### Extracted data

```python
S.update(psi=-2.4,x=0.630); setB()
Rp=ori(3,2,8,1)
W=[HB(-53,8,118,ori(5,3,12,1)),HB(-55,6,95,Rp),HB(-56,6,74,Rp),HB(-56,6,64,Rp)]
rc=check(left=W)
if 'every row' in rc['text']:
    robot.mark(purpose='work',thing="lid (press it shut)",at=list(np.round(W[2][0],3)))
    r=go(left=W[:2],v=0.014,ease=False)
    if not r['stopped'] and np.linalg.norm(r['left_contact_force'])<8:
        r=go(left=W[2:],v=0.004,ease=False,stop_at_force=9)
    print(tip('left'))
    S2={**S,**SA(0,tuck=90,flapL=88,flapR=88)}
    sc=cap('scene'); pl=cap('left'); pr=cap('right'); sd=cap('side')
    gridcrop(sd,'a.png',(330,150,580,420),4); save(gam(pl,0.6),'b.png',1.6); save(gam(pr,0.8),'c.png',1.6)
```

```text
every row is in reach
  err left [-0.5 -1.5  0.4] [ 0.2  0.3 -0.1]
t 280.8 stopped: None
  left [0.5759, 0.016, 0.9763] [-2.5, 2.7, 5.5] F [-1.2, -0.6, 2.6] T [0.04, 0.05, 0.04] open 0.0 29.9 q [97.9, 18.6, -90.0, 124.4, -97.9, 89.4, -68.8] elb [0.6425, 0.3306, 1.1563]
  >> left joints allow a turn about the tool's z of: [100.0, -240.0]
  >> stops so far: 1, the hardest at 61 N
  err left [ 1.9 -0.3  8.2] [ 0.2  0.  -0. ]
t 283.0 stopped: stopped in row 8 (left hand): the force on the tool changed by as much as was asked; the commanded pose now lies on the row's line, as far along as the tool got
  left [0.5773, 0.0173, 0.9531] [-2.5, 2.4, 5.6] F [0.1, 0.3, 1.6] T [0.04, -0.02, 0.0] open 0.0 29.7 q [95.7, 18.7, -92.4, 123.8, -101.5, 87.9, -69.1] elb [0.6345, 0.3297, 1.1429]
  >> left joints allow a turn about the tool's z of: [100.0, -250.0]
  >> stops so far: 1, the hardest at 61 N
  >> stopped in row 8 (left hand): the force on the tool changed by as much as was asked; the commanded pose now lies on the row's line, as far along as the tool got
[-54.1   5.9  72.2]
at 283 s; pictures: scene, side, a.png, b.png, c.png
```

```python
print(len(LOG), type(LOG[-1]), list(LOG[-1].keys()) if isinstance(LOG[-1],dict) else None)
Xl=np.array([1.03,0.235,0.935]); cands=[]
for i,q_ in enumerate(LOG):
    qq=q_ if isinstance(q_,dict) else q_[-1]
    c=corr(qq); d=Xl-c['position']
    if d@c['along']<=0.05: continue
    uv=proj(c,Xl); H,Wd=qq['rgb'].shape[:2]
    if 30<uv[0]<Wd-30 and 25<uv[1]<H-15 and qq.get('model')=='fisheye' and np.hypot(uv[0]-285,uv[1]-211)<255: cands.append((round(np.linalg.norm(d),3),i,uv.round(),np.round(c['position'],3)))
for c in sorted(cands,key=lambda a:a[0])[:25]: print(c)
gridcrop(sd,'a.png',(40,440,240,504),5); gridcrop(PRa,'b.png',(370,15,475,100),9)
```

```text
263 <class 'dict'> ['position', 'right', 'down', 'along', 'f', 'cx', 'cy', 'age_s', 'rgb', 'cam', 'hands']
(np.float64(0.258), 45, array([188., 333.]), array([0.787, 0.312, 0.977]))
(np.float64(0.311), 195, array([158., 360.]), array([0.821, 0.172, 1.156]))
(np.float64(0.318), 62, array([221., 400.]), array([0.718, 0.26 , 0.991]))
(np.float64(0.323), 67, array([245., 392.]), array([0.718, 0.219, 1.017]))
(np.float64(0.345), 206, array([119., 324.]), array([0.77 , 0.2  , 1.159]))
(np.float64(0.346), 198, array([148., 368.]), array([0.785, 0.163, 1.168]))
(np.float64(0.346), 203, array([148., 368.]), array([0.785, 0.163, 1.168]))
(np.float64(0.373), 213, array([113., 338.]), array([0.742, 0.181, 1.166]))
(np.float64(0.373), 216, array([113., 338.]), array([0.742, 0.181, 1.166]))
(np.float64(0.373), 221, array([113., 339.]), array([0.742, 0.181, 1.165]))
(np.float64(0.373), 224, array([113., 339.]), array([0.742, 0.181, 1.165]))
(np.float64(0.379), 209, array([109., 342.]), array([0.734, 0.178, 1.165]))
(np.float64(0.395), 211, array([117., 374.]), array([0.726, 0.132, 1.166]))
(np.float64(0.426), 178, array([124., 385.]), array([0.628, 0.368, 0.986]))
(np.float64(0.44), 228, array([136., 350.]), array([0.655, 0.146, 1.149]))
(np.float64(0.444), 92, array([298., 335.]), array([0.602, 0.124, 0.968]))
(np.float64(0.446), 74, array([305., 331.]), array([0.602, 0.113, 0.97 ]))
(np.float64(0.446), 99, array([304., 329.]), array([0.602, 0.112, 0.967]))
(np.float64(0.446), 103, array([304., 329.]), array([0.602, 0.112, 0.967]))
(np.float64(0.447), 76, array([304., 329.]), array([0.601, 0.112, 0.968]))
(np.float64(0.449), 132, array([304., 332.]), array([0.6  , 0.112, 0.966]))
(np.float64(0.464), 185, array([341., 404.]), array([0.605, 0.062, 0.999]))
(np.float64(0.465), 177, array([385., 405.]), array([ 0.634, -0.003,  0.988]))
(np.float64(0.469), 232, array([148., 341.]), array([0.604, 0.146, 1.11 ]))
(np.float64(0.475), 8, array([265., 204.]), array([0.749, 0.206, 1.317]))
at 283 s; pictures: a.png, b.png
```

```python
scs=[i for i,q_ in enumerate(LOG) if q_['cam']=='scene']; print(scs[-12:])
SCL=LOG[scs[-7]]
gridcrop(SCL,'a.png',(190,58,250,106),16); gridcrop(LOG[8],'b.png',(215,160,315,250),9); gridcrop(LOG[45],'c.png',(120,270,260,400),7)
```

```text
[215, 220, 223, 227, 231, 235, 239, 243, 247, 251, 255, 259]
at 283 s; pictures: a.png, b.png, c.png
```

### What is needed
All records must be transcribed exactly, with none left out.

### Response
```python
S.update(psi=-2.4,x=0.630); setB()
Rp=ori(3,2,8,1)
W=[HB(-53,8,118,ori(5,3,12,1)),HB(-55,6,95,Rp),HB(-56,6,74,Rp),HB(-56,6,64,Rp)]
rc=check(left=W)
if 'every row' in rc['text']:
    robot.mark(purpose='work',thing="lid (press it shut)",at=list(np.round(W[2][0],3)))
    r=go(left=W[:2],v=0.014,ease=False)
    if not r['stopped'] and np.linalg.norm(r['left_contact_force'])<8:
        r=go(left=W[2:],v=0.004,ease=False,stop_at_force=9)
    print(tip('left'))
    S2={**S,**SA(0,tuck=90,flapL=88,flapR=88)}
    sc=cap('scene'); pl=cap('left'); pr=cap('right'); sd=cap('side')
    gridcrop(sd,'a.png',(330,150,580,420),4); save(gam(pl,0.6),'b.png',1.6); save(gam(pr,0.8),'c.png',1.6)
```

```text
every row is in reach
  err left [-0.5 -1.5  0.4] [ 0.2  0.3 -0.1]
t 280.8 stopped: None
  left [0.5759, 0.016, 0.9763] [-2.5, 2.7, 5.5] F [-1.2, -0.6, 2.6] T [0.04, 0.05, 0.04] open 0.0 29.9 q [97.9, 18.6, -90.0, 124.4, -97.9, 89.4, -68.8] elb [0.6425, 0.3306, 1.1563]
  >> left joints allow a turn about the tool's z of: [100.0, -240.0]
  >> stops so far: 1, the hardest at 61 N
  err left [ 1.9 -0.3  8.2] [ 0.2  0.  -0. ]
t 283.0 stopped: stopped in row 8 (left hand): the force on the tool changed by as much as was asked; the commanded pose now lies on the row's line, as far along as the tool got
  left [0.5773, 0.0173, 0.9531] [-2.5, 2.4, 5.6] F [0.1, 0.3, 1.6] T [0.04, -0.02, 0.0] open 0.0 29.7 q [95.7, 18.7, -92.4, 123.8, -101.5, 87.9, -69.1] elb [0.6345, 0.3297, 1.1429]
  >> left joints allow a turn about the tool's z of: [100.0, -250.0]
  >> stops so far: 1, the hardest at 61 N
  >> stopped in row 8 (left hand): the force on the tool changed by as much as was asked; the commanded pose now lies on the row's line, as far along as the tool got
[-54.1   5.9  72.2]
at 283 s; pictures: scene, side, a.png, b.png, c.png
```

```python
print(len(LOG), type(LOG[-1]), list(LOG[-1].keys()) if isinstance(LOG[-1],dict) else None)
Xl=np.array([1.03,0.235,0.935]); cands=[]
for i,q_ in enumerate(LOG):
    qq=q_ if isinstance(q_,dict) else q_[-1]
    c=corr(qq); d=Xl-c['position']
    if d@c['along']<=0.05: continue
    uv=proj(c,Xl); H,Wd=qq['rgb'].shape[:2]
    if 30<uv[0]<Wd-30 and 25<uv[1]<H-15 and qq.get('model')=='fisheye' and np.hypot(uv[0]-285,uv[1]-211)<255: cands.append((round(np.linalg.norm(d),3),i,uv.round(),np.round(c['position'],3)))
for c in sorted(cands,key=lambda a:a[0])[:25]: print(c)
gridcrop(sd,'a.png',(40,440,240,504),5); gridcrop(PRa,'b.png',(370,15,475,100),9)
```

```text
263 <class 'dict'> ['position', 'right', 'down', 'along', 'f', 'cx', 'cy', 'age_s', 'rgb', 'cam', 'hands']
(np.float64(0.258), 45, array([188., 333.]), array([0.787, 0.312, 0.977]))
(np.float64(0.311), 195, array([158., 360.]), array([0.821, 0.172, 1.156]))
(np.float64(0.318), 62, array([221., 400.]), array([0.718, 0.26 , 0.991]))
(np.float64(0.323), 67, array([245., 392.]), array([0.718, 0.219, 1.017]))
(np.float64(0.345), 206, array([119., 324.]), array([0.77 , 0.2  , 1.159]))
(np.float64(0.346), 198, array([148., 368.]), array([0.785, 0.163, 1.168]))
(np.float64(0.346), 203, array([148., 368.]), array([0.785, 0.163, 1.168]))
(np.float64(0.373), 213, array([113., 338.]), array([0.742, 0.181, 1.166]))
(np.float64(0.373), 216, array([113., 338.]), array([0.742, 0.181, 1.166]))
(np.float64(0.373), 221, array([113., 339.]), array([0.742, 0.181, 1.165]))
(np.float64(0.373), 224, array([113., 339.]), array([0.742, 0.181, 1.165]))
(np.float64(0.379), 209, array([109., 342.]), array([0.734, 0.178, 1.165]))
(np.float64(0.395), 211, array([117., 374.]), array([0.726, 0.132, 1.166]))
(np.float64(0.426), 178, array([124., 385.]), array([0.628, 0.368, 0.986]))
(np.float64(0.44), 228, array([136., 350.]), array([0.655, 0.146, 1.149]))
(np.float64(0.444), 92, array([298., 335.]), array([0.602, 0.124, 0.968]))
(np.float64(0.446), 74, array([305., 331.]), array([0.602, 0.113, 0.97 ]))
(np.float64(0.446), 99, array([304., 329.]), array([0.602, 0.112, 0.967]))
(np.float64(0.446), 103, array([304., 329.]), array([0.602, 0.112, 0.967]))
(np.float64(0.447), 76, array([304., 329.]), array([0.601, 0.112, 0.968]))
(np.float64(0.449), 132, array([304., 332.]), array([0.6  , 0.112, 0.966]))
(np.float64(0.464), 185, array([341., 404.]), array([0.605, 0.062, 0.999]))
(np.float64(0.465), 177, array([385., 405.]), array([ 0.634, -0.003,  0.988]))
(np.float64(0.469), 232, array([148., 341.]), array([0.604, 0.146, 1.11 ]))
(np.float64(0.475), 8, array([265., 204.]), array([0.749, 0.206, 1.317]))
at 283 s; pictures: a.png, b.png
```

```python
scs=[i for i,q_ in enumerate(LOG) if q_['cam']=='scene']; print(scs[-12:])
SCL=LOG[scs[-7]]
gridcrop(SCL,'a.png',(190,58,250,106),16); gridcrop(LOG[8],'b.png',(215,160,315,250),9); gridcrop(LOG[45],'c.png',(120,270,260,400),7)
```

```text
[215, 220, 223, 227, 231, 235, 239, 243, 247, 251, 255, 259]
at 283 s; pictures: a.png, b.png, c.png
```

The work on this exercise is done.